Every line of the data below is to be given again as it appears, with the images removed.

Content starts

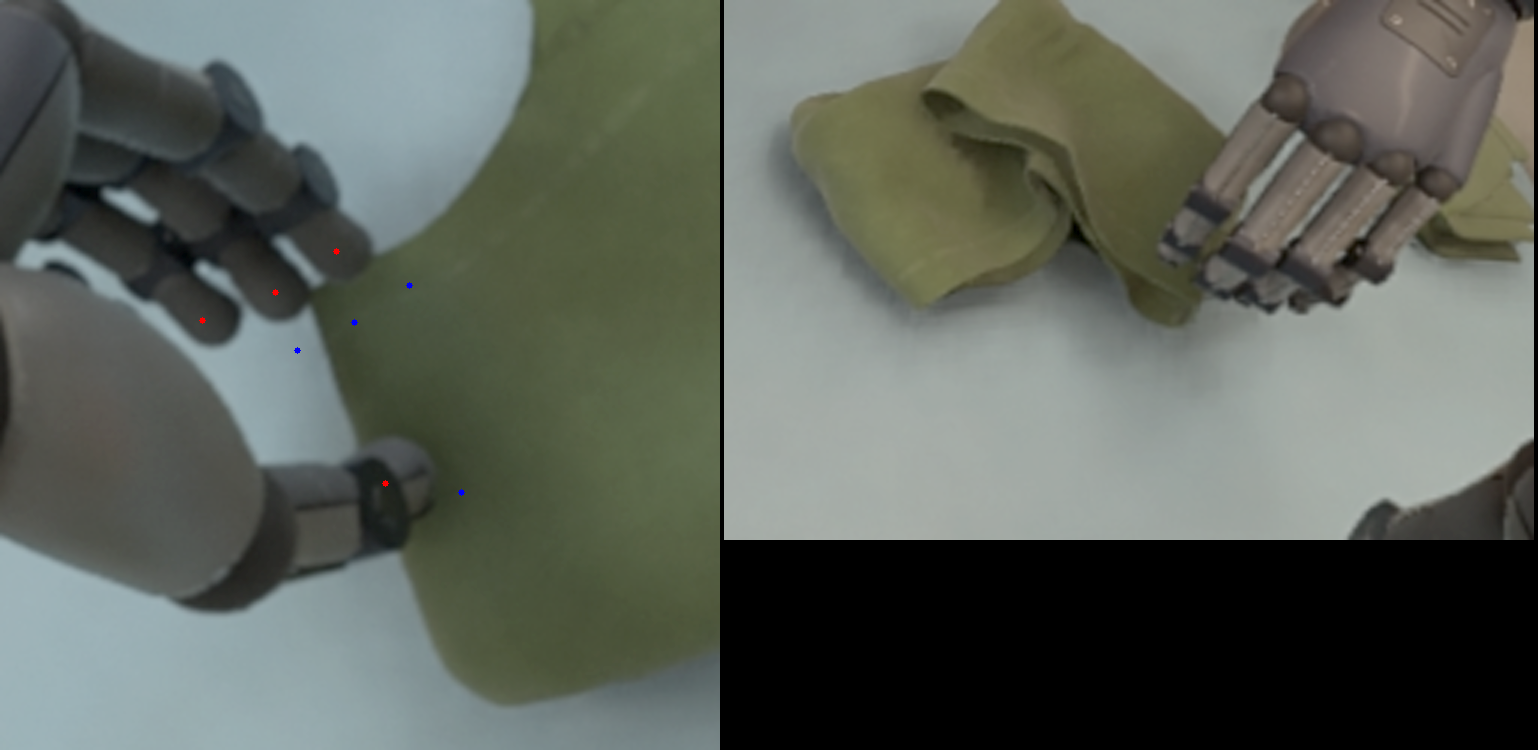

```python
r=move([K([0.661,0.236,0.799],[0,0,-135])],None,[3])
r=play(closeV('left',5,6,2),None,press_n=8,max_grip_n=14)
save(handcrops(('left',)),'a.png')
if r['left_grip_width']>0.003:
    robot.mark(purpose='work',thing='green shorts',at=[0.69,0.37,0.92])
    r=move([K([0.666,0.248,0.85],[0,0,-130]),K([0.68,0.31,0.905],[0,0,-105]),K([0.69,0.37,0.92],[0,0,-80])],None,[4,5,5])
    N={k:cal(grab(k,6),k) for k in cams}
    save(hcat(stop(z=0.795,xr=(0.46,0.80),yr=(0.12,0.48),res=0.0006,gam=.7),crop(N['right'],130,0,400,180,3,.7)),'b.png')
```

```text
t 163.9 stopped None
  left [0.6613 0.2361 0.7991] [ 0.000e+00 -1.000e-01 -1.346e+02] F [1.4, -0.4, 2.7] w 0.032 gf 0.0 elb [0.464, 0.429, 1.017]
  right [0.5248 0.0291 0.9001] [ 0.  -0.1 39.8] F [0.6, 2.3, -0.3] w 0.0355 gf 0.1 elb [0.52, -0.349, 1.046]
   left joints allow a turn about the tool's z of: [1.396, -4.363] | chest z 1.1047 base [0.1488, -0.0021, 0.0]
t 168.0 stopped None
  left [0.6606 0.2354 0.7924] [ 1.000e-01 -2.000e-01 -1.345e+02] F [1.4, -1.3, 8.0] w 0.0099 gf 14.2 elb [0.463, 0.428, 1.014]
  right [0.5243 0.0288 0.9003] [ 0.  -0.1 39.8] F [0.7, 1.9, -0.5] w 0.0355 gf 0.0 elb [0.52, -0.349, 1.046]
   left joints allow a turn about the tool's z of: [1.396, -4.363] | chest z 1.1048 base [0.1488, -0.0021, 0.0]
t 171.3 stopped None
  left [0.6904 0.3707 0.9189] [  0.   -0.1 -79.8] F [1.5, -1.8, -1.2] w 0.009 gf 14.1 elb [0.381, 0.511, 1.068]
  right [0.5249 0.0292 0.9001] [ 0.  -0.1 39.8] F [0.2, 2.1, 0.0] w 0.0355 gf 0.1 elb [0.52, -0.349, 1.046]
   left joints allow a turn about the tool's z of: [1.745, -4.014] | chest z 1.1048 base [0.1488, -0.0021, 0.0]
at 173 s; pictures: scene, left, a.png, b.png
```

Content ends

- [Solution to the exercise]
```python
r=move([K([0.661,0.236,0.799],[0,0,-135])],None,[3])
r=play(closeV('left',5,6,2),None,press_n=8,max_grip_n=14)
save(handcrops(('left',)),'a.png')
if r['left_grip_width']>0.003:
    robot.mark(purpose='work',thing='green shorts',at=[0.69,0.37,0.92])
    r=move([K([0.666,0.248,0.85],[0,0,-130]),K([0.68,0.31,0.905],[0,0,-105]),K([0.69,0.37,0.92],[0,0,-80])],None,[4,5,5])
    N={k:cal(grab(k,6),k) for k in cams}
    save(hcat(stop(z=0.795,xr=(0.46,0.80),yr=(0.12,0.48),res=0.0006,gam=.7),crop(N['right'],130,0,400,180,3,.7)),'b.png')
```

```text
t 163.9 stopped None
  left [0.6613 0.2361 0.7991] [ 0.000e+00 -1.000e-01 -1.346e+02] F [1.4, -0.4, 2.7] w 0.032 gf 0.0 elb [0.464, 0.429, 1.017]
  right [0.5248 0.0291 0.9001] [ 0.  -0.1 39.8] F [0.6, 2.3, -0.3] w 0.0355 gf 0.1 elb [0.52, -0.349, 1.046]
   left joints allow a turn about the tool's z of: [1.396, -4.363] | chest z 1.1047 base [0.1488, -0.0021, 0.0]
t 168.0 stopped None
  left [0.6606 0.2354 0.7924] [ 1.000e-01 -2.000e-01 -1.345e+02] F [1.4, -1.3, 8.0] w 0.0099 gf 14.2 elb [0.463, 0.428, 1.014]
  right [0.5243 0.0288 0.9003] [ 0.  -0.1 39.8] F [0.7, 1.9, -0.5] w 0.0355 gf 0.0 elb [0.52, -0.349, 1.046]
   left joints allow a turn about the tool's z of: [1.396, -4.363] | chest z 1.1048 base [0.1488, -0.0021, 0.0]
t 171.3 stopped None
  left [0.6904 0.3707 0.9189] [  0.   -0.1 -79.8] F [1.5, -1.8, -1.2] w 0.009 gf 14.1 elb [0.381, 0.511, 1.068]
  right [0.5249 0.0292 0.9001] [ 0.  -0.1 39.8] F [0.2, 2.1, 0.0] w 0.0355 gf 0.1 elb [0.52, -0.349, 1.046]
   left joints allow a turn about the tool's z of: [1.745, -4.014] | chest z 1.1048 base [0.1488, -0.0021, 0.0]
at 173 s; pictures: scene, left, a.png, b.png
```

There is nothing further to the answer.